Con la maggior parte dello spazio aereo della regione ancora chiuso per timori legati al rischio di missili, le autorità stanno organizzando voli charter e assicurando posti sui pochi servizi commerciali disponibili per evacuare decine di migliaia di persone.
Etihad Airways, una delle due compagnie di bandiera degli Emirati Arabi Uniti, ha annunciato che riprenderà un programma commerciale limitato dal 6 al 19 marzo, operando voli da e per Abu Dhabi e destinazioni tra cui Il Cairo, Delhi, Londra, Francoforte, New York, Parigi, Mosca, Toronto e Zurigo.
La compagnia low cost saudita flynas effettuerà inoltre un numero limitato di voli eccezionali tra Arabia Saudita e Dubai a partire da venerdì, secondo quanto riportato dalla televisione di stato saudita giovedì.
Nonostante ciò, il traffico rimane fortemente perturbato. I dati di Flightradar24 mostrano che i movimenti all'Aeroporto Internazionale di Dubai — il più trafficato del mondo — sono aumentati negli ultimi tre giorni ma restano solo al 25% circa dei livelli normali.
Oltre 19.000 voli sono stati cancellati in sette dei principali aeroporti del Medio Oriente dall'inizio dell'offensiva militare contro l'Iran il 28 febbraio, secondo i dati. Con il conflitto che mostra pochi segnali di attenuazione, le più ampie interruzioni nel settore dell'aviazione e del trasporto aereo di merci sembrano destinate a persistere.
«Gli ultimi giorni sono stati senza precedenti», ha dichiarato giovedì su LinkedIn l'amministratore delegato di Dubai Airports, Paul Griffiths, nel suo primo commento pubblico dall'inizio degli attacchi aerei.
DEVIAZIONI E COSTI DEL CARBURANTE AGITANO I MERCATI
L'Azerbaigian, corridoio aereo chiave tra Asia ed Europa, ha chiuso giovedì parte del proprio spazio aereo vicino all'Iran dopo che droni iraniani sono entrati nel suo spazio aereo e uno ha colpito un edificio del terminal dell'Aeroporto Internazionale di Nakhchivan.
La restrizione si applica alla zona di confine meridionale, ma lo spazio aereo cruciale per i voli Asia-Europa è rimasto aperto.

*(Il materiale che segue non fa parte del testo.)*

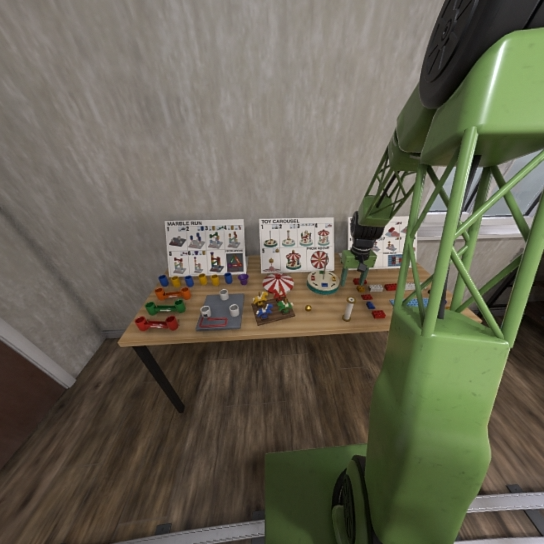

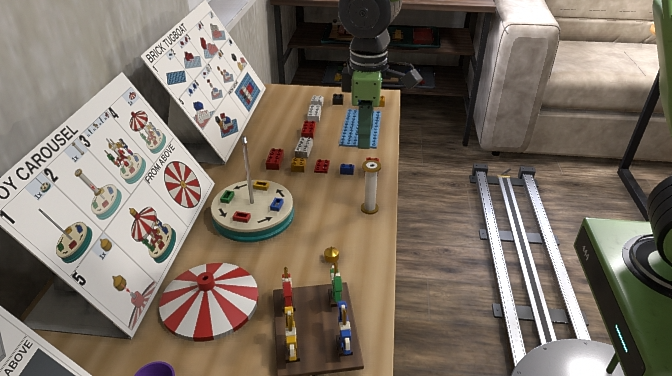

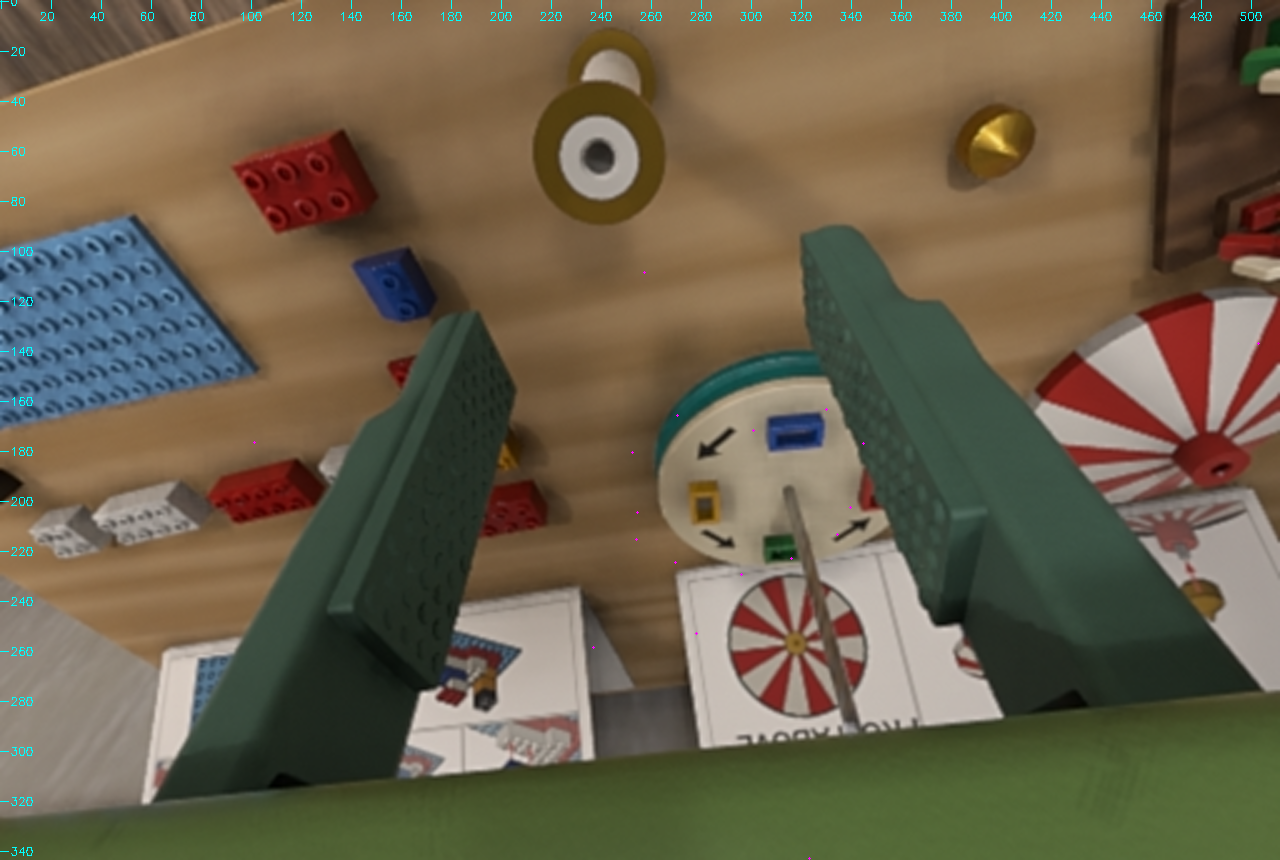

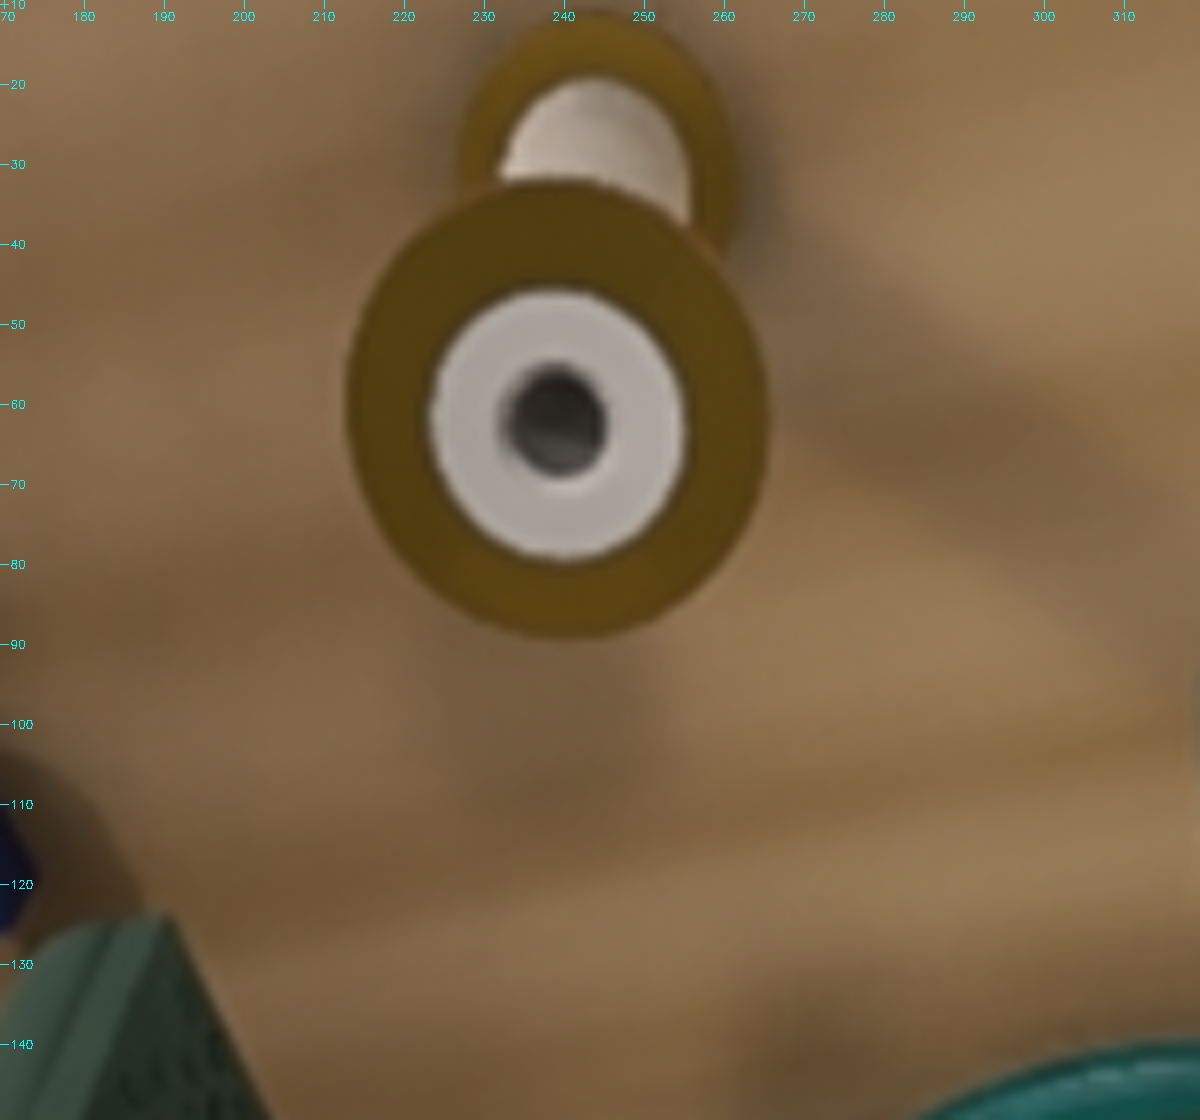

I titoli delle compagnie aeree sono stati penalizzati dai primi attacchi dello scorso fine settimana, con gli investitori preoccupati che le chiusure delle rotte possano protrarsi e i costi del carburante restare elevati. I prezzi del carburante per aerei sono aumentati a livello globale, raggiungendo un massimo storico a Singapore, ha dichiarato S&P Global Platts giovedì.
Le compagnie aeree statunitensi hanno una presenza limitata sulle rotte del Medio Oriente e il conflitto non ha costretto a chiusure di reti come è avvenuto per i vettori del Golfo. Tuttavia, l'aumento dei prezzi del carburante rappresenta un rischio per i bilanci.
Il carburante è solitamente la seconda voce di spesa più importante per le compagnie aeree statunitensi dopo il personale e molte di esse non si coprono più con strumenti di hedging, risultando così più vulnerabili alle impennate dei prezzi.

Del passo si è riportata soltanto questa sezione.